Objectives: To explore whether smoking and alcohol use are associated with hand osteoarthritis (OA) features in two different OA cohorts.

Method: We studied 530 people with radiographic hand OA from the Musculoskeletal pain in Ullensaker STudy (MUST) and 187 people from the Oslo hand OA cohort [mean (sd) age 65 (8.0) and 62 (5.7) years, 71% and 91% women, respectively]. Smoking, alcohol use and hand pain were self-reported. Participants underwent conventional hand radiographs and ultrasound examination of 30 hand joints. The Kellgren–Lawrence sum score for radiographic OA severity (0–120 scale) and the proportion of participants having at least one joint with grey-scale synovitis (grade ≥1) were calculated. We studied whether smoking and alcohol use were cross-sectionally associated with radiographic OA, synovitis, and pain using adjusted linear and logistic regression analyses.

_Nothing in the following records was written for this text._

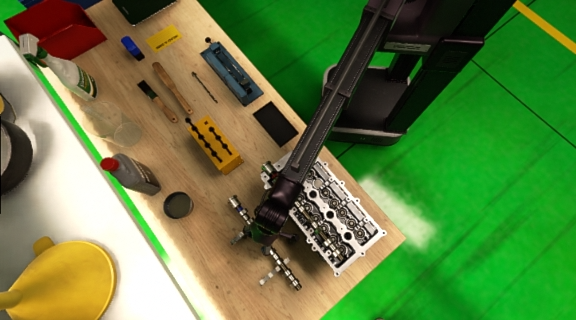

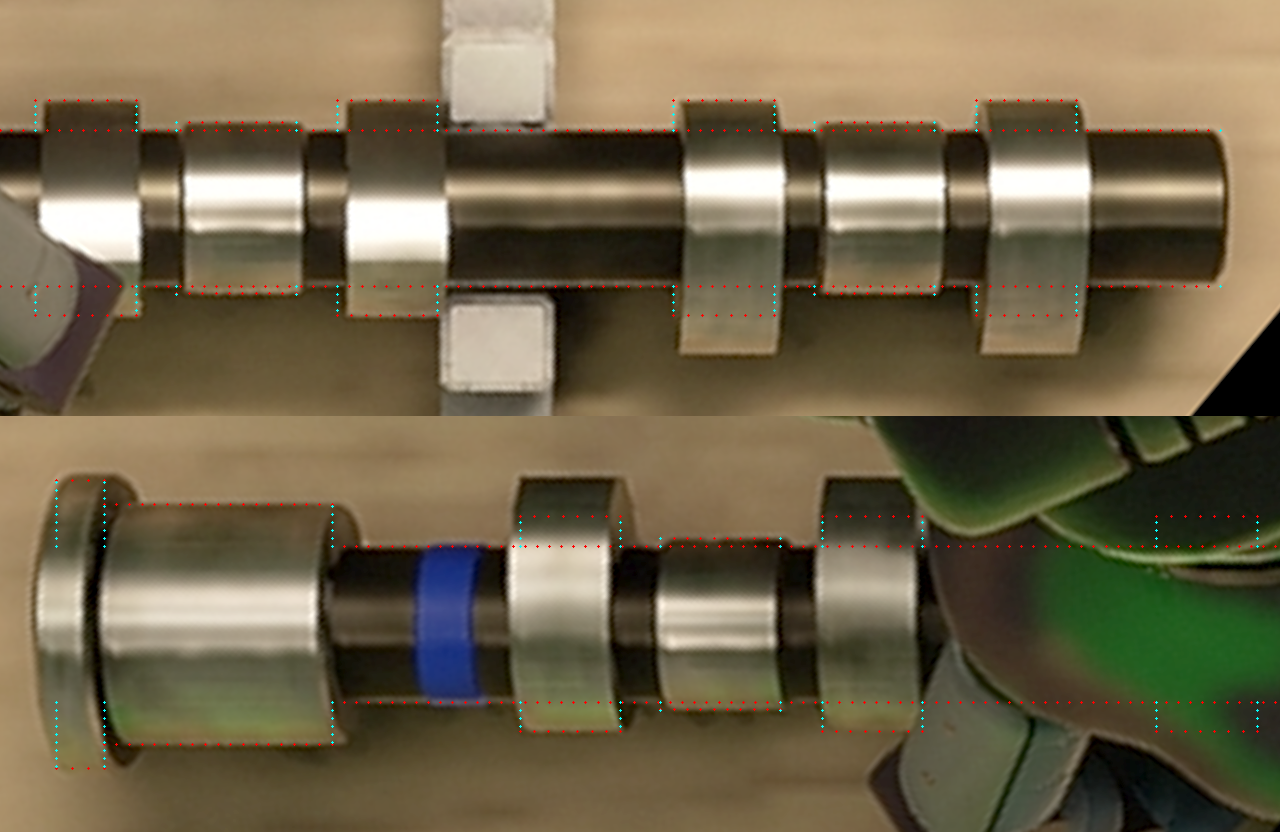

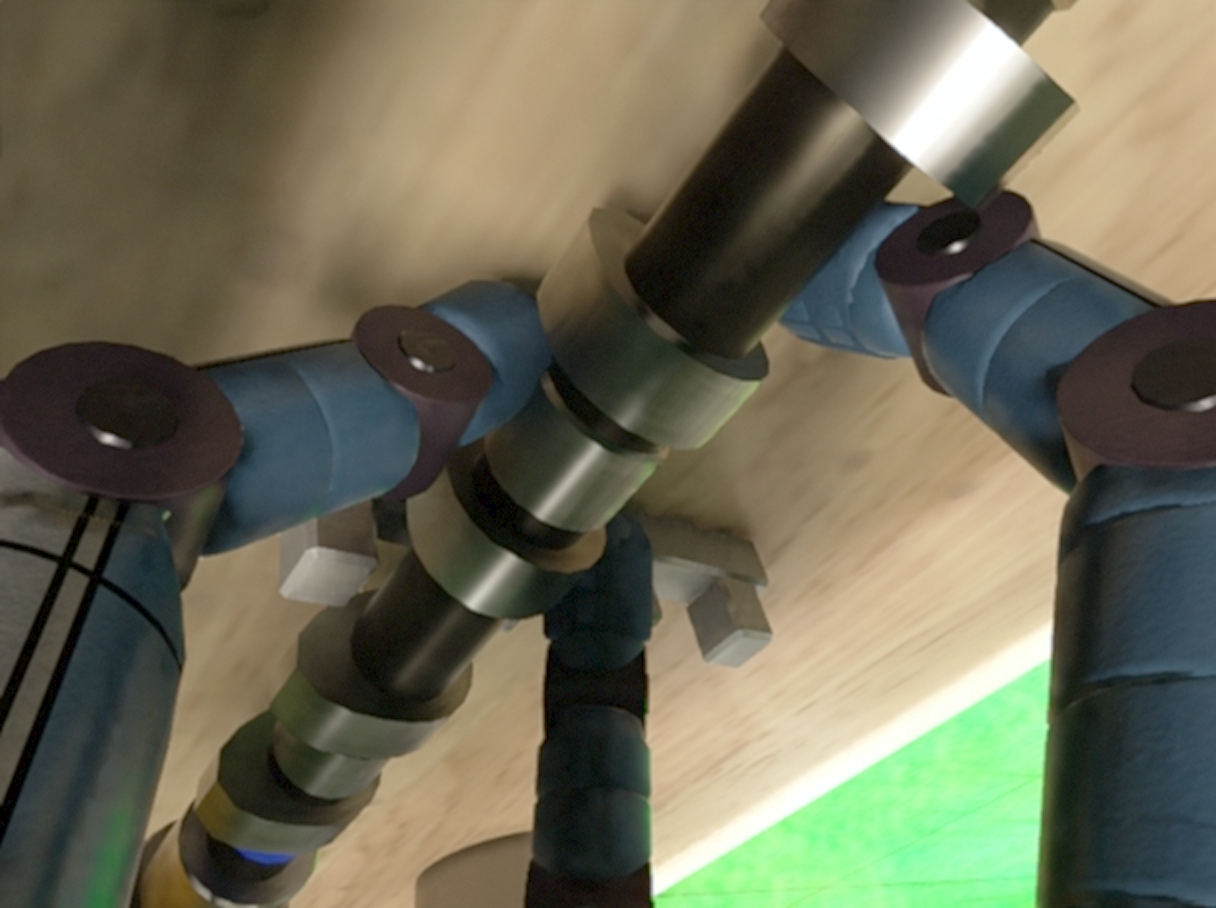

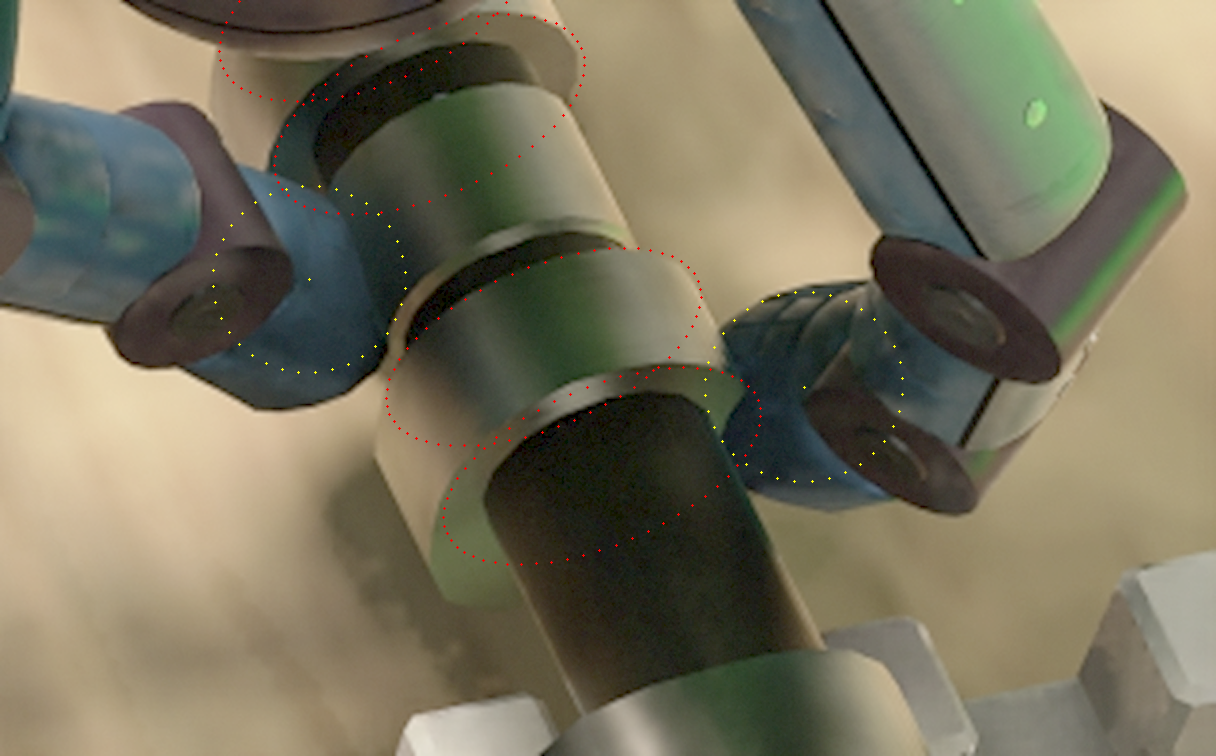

Results: Smoking was associated with less radiographic OA in both cohorts [β = −4.71, 95% confidence interval (CI) −8.36 to −1.06 for current smoking in MUST and β = −0.15, 95% CI −0.29 to −0.02 for smoking pack-years in the Oslo hand OA cohort]. Stratified analyses indicated that the association was present in men only. Being a monthly drinker (examined in MUST only) was significantly associated with present synovitis compared to never drinkers (odds ratio = 2.35, 95% CI 1.27 to 4.34) (no gender differences). Neither smoking nor alcohol was associated with hand pain.

Conclusions: Smoking was associated with less radiographic hand OA whereas alcohol consumption was associated with present joint inflammation in hand OA. Future longitudinal studies are needed to explore the causal associations and explanatory mechanisms behind gender differences.